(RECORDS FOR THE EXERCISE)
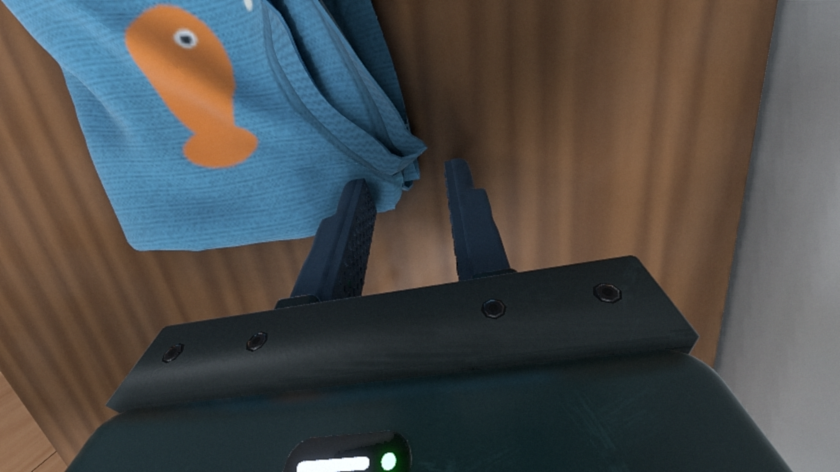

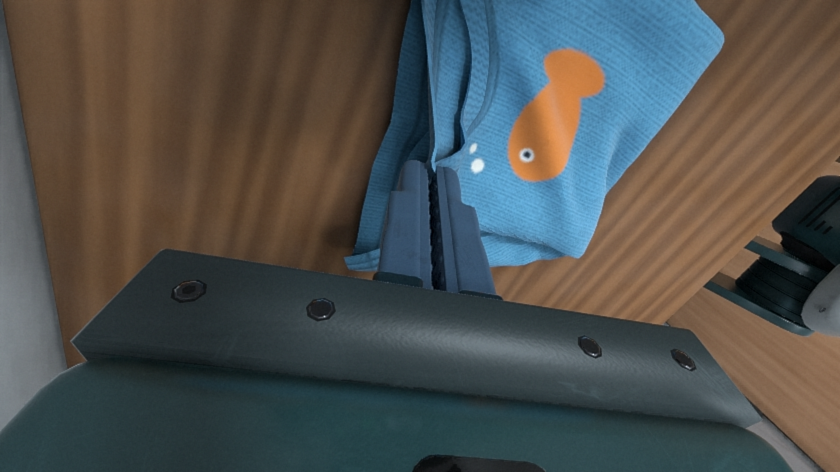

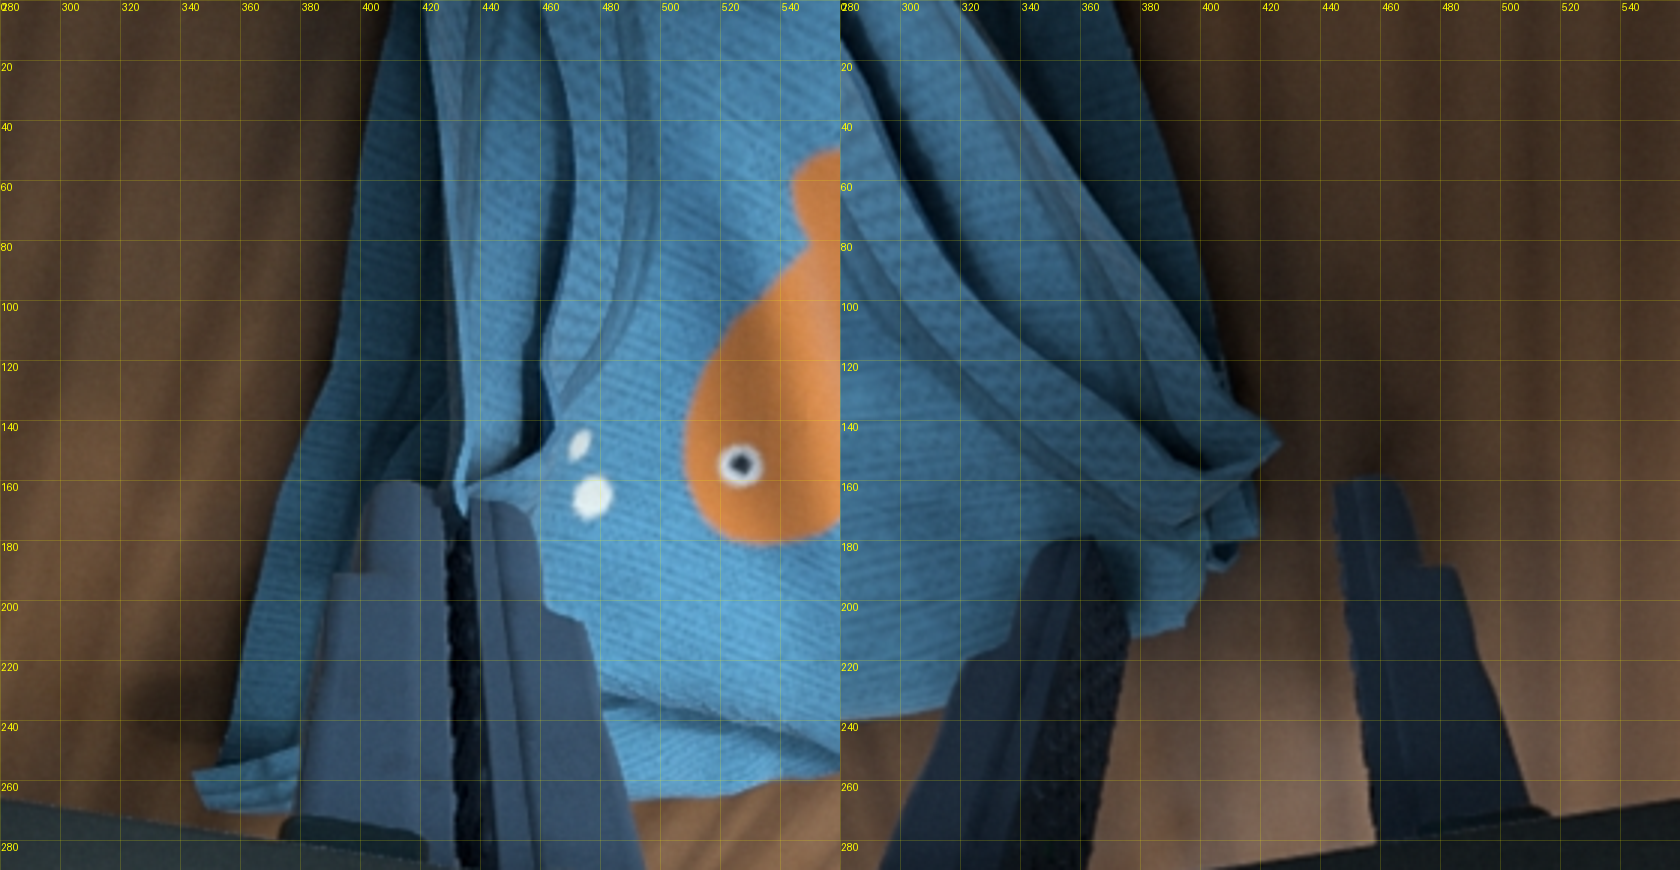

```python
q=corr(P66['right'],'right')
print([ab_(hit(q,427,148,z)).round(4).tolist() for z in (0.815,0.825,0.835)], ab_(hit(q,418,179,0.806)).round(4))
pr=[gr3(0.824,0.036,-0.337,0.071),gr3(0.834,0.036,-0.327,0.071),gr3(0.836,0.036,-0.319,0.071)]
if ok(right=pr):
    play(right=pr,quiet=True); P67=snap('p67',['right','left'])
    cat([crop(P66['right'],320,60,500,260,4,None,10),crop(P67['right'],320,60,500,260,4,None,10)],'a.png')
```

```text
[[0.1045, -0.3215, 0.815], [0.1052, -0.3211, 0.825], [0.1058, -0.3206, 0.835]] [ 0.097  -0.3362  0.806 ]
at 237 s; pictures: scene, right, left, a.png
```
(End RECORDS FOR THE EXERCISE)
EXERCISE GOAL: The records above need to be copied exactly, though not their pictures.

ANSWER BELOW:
```python
q=corr(P66['right'],'right')
print([ab_(hit(q,427,148,z)).round(4).tolist() for z in (0.815,0.825,0.835)], ab_(hit(q,418,179,0.806)).round(4))
pr=[gr3(0.824,0.036,-0.337,0.071),gr3(0.834,0.036,-0.327,0.071),gr3(0.836,0.036,-0.319,0.071)]
if ok(right=pr):
    play(right=pr,quiet=True); P67=snap('p67',['right','left'])
    cat([crop(P66['right'],320,60,500,260,4,None,10),crop(P67['right'],320,60,500,260,4,None,10)],'a.png')
```

```text
[[0.1045, -0.3215, 0.815], [0.1052, -0.3211, 0.825], [0.1058, -0.3206, 0.835]] [ 0.097  -0.3362  0.806 ]
at 237 s; pictures: scene, right, left, a.png
```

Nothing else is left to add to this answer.